Au Liban, rares sont les déclarations liées aux élections municipales qui ne mentionnent pas la Caisse autonome des municipalités – un sujet récurrent qui s’impose comme un incontournable des discours et des campagnes électorales.
Le concept de la Caisse autonome des municipalités apparaît, de prime abord, séduisant: il promet un financement stable pour les municipalités et unions de municipalités, en particulier celles dépourvues des ressources nécessaires pour réaliser leurs projets. Sous la tutelle du ministère de l'Intérieur, il est censé favoriser un développement harmonieux sur l'ensemble du territoire. Toutefois, le dysfonctionnement de son mécanisme en a fait un véritable frein, menaçant ainsi la situation des villages, des localités et des villes.
Pour ceux qui en ignorent le fonctionnement, les revenus de la Caisse proviennent principalement de taxes et de frais définis par la loi, tels que les taxes sur les communications téléphoniques, les permis de construire, les biens publics, l'enregistrement foncier, les amendes municipales, et d’autres encore.
Mais le véritable problème réside dans la gestion de ces fonds. En effet, leur utilisation a été centralisée sous l’autorité du ministère de l’Intérieur à travers des projets de développement, sans que des décisions concrètes n’aient été prises pour les allouer directement aux municipalités. Ce mode de fonctionnement contredit les principes fondamentaux de la décentralisation administrative.
La préoccupation principale des législateurs était de protéger les fonds d’une mauvaise gestion éventuelle s’ils étaient alloués directement aux municipalités, de crainte que certains présidents de municipalités ne les dépensent en dehors du cadre légal ou d’une manière ne correspondant pas aux besoins réels des habitants. Ils redoutaient qu’un président de municipalité ne les utilise de manière illégale ou en dehors des véritables besoins de la population ou des habitants du quartier ou du village. Toutefois, ce principe s'applique également au ministère de l'Intérieur, souvent plus exposé aux risques de gaspillage de fonds en raison de l’ampleur des projets et des multiples attentes, contrairement aux villages, qui sont mieux à même de contrôler l’usage des ressources et d'en limiter les dérives. Une véritable responsabilité, si elle est correctement appliquée et de manière équilibrée, doit impliquer à la fois le président de la municipalité et le ministère de l'Intérieur. Aucun problème ne surgirait alors si les fonds étaient répartis équitablement, dans le respect de la justice sociale. Le véritable enjeu ne réside donc pas tant dans l'entité qui dépense ces fonds, mais dans celle qui en assure le contrôle.

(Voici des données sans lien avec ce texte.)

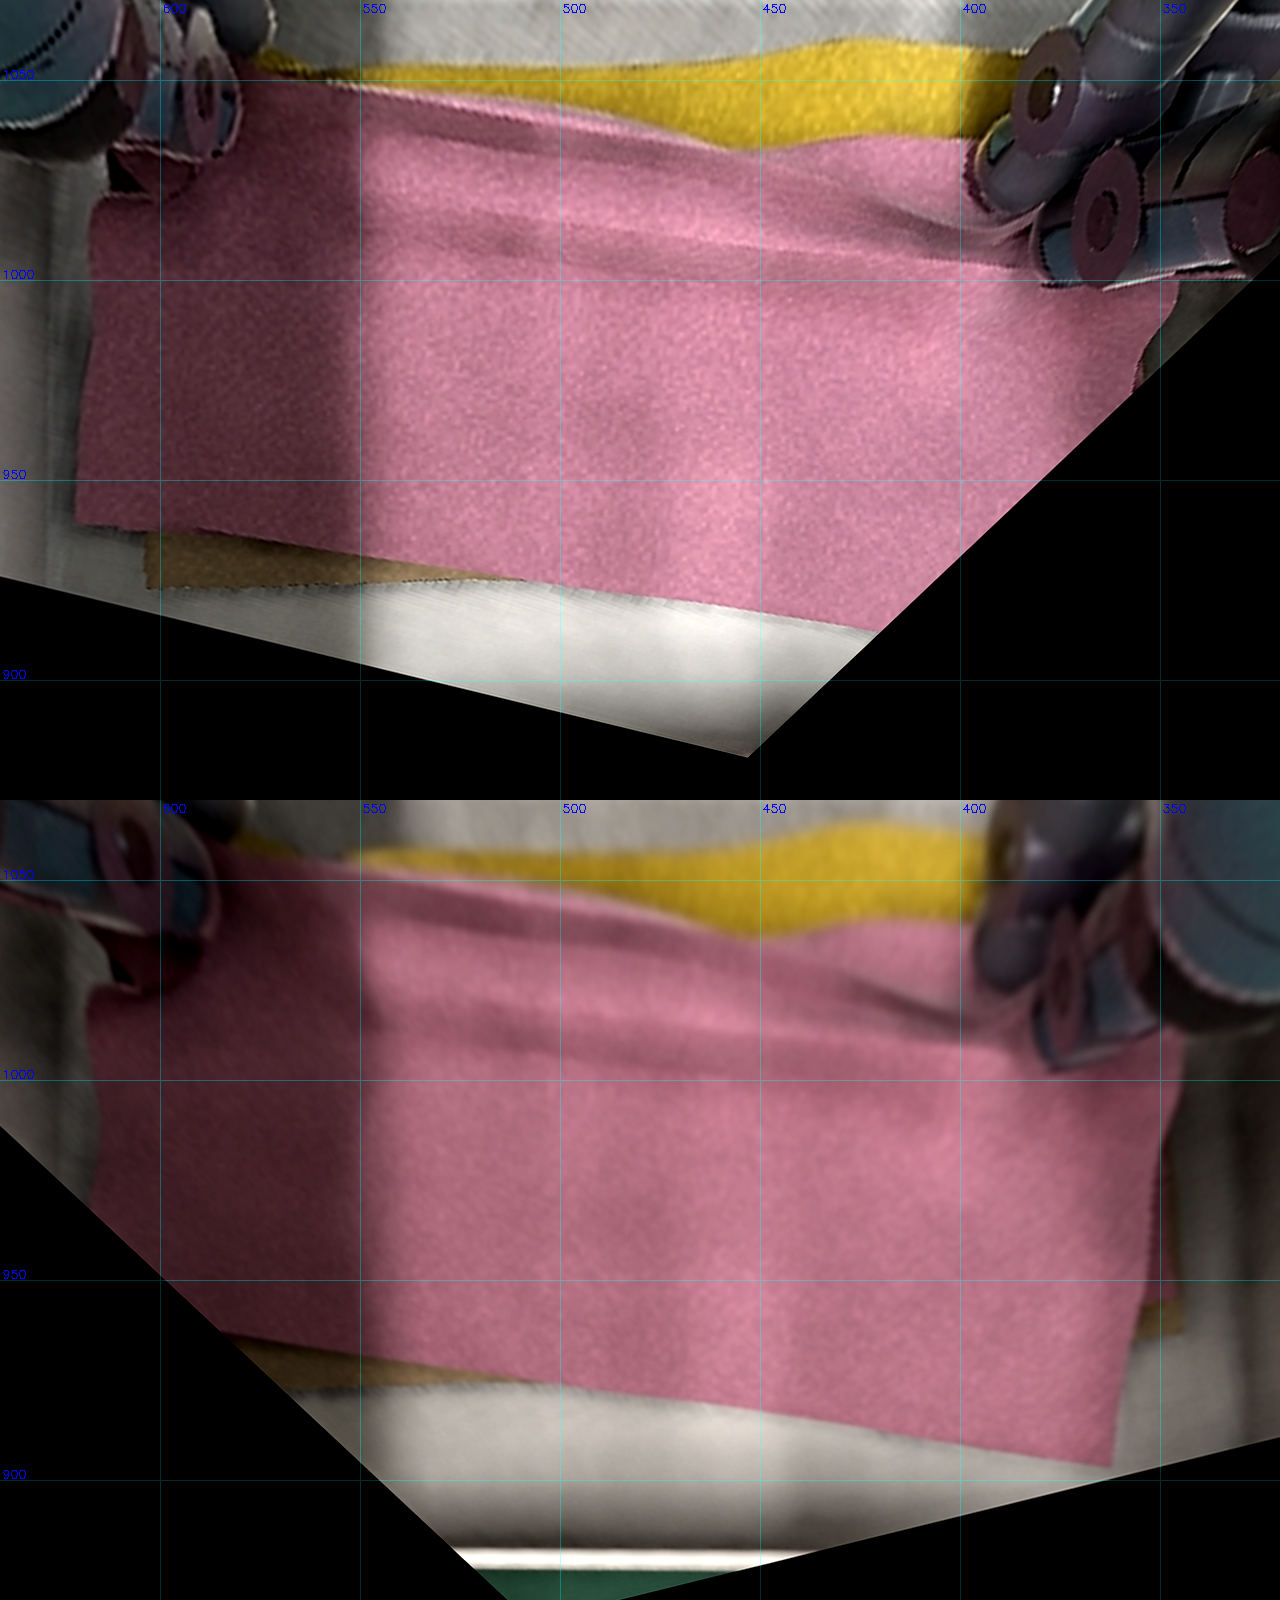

Sans décentralisation administrative, les ressources resteront entre les mains du pouvoir central, incapable de gérer les besoins spécifiques de plus d’un millier de villages libanais. Cette situation compromet ainsi la justice sociale en matière de développement. La véritable équité réside dans une répartition juste de ces ressources et dans l'autonomie donnée aux municipalités pour les utiliser en fonction de leurs priorités, tout en instaurant une supervision renforcée: d’abord assurée par le mohafez, puis par les ministères de l’Intérieur et des Finances, via un contrôle rigoureux des comptes.
Toute autre solution ne serait qu’une tentative illogique d’esquiver la question de la décentralisation financière, qui reste le seul moyen de libérer les habitants du Akkar, de la Békaa et du Liban-Sud de l’indifférence d’un pouvoir central insensible à leurs souffrances.
Si les fonds étaient répartis de manière équitable et si les municipalités jouissaient d'une réelle autonomie dans la gestion de leurs projets de développement, la crise des déchets, qui perdure depuis dix ans, n’aurait pas pris une telle ampleur. Les chemins des villages ne ressembleraient pas à des pistes préhistoriques et les infrastructures des zones reculées ne seraient pas à la traîne, comme si elles remontaient à l’âge de pierre.